The sky was lowering when ‘Cross’ shot the cowboy Marty.

 

Marty really had no chance. He was just a greenhorn who had recently joined the ‘J’ ranch and ‘Cross’ - so called because he was cross-eyed – was the desperado who was the bane of the sheriffs of three counties and who already had sixteen notches on the butt of his revolver.

 

However, Marty’s name has passed into the annals of the Frontier history as The Legend of Phantom Cowboy, while Cross is mostly forgotten.

 

Cross and his henchmen, bandy-legged ‘Bandy’ and tall, thin ‘Beanstalk’ tied Marty’s dead body to a tree. They did not even bother to remove his six-shooter from his dead hands. Then they waited patiently for the payroll to come to the ‘J’ ranch.
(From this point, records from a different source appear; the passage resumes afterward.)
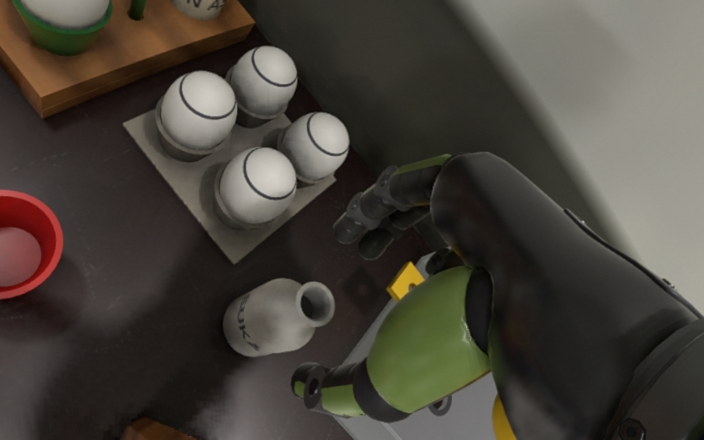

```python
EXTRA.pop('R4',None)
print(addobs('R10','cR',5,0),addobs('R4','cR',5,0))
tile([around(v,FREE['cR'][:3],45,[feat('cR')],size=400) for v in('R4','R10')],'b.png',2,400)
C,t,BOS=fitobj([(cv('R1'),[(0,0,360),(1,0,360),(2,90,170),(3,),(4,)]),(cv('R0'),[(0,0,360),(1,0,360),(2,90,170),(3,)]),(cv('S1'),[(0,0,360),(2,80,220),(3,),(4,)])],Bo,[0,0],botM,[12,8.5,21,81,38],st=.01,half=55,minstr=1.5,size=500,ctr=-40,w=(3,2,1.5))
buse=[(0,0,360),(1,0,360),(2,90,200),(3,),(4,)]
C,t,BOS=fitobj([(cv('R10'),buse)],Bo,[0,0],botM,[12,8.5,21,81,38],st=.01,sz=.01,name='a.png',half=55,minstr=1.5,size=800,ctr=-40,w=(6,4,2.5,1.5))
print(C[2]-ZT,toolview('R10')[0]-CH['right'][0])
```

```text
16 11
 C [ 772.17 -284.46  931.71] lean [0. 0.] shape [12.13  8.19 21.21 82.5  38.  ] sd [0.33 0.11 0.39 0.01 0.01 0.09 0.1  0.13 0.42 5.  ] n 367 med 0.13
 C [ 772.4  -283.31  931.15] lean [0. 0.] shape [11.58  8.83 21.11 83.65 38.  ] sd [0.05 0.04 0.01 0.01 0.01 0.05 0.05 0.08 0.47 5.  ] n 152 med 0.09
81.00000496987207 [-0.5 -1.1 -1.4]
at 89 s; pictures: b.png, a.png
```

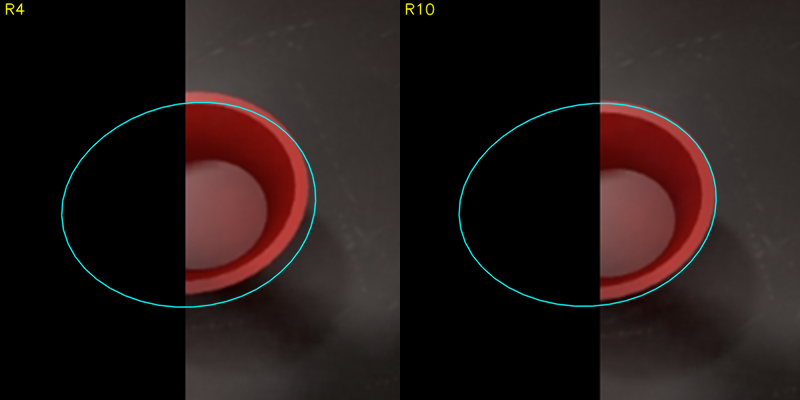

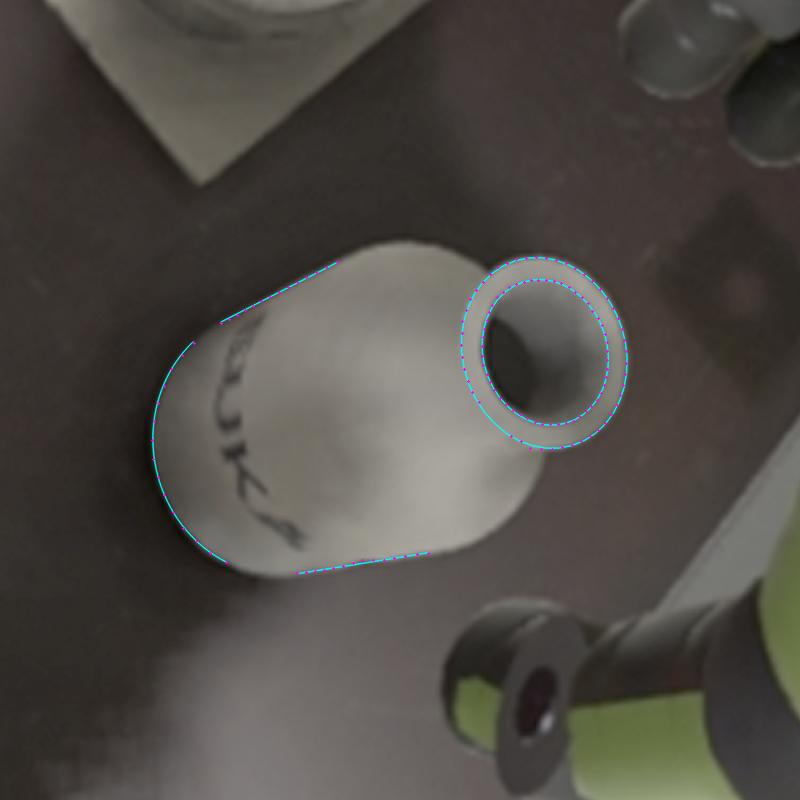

Cross whiled away the time by cutting one more notch on the butt of his revolver.

 

The cloudburst took them unawares.

 

Bandy and Beanstalk witnessed a strange sight in the flare of the lightening that coursed across the sky. As lightening struck the tree, the dead cowboy raised him arm and shot Cross accurately through the heart.

 

Bandy and Beanstalk were so frightened by this supernatural intervention, that they just galloped away only to run smack into the Sheriff, who was accompanying the payroll.

 

They were incoherent, but the Sheriff managed to get the gist of the event from them.

 

Thus was born the ‘Legend of the Phantom Cowboy’ who protected the ‘J’ ranch.

 

Now, two hundred years after the event took place, the only explanation I can offer is that the lightning’s ‘galvanizing effect’ caused Marty’s arm muscles to contract and squeeze the trigger.

 

His shooting of Cross was just a coincidence.

 

I do not believe in superstitions, you see.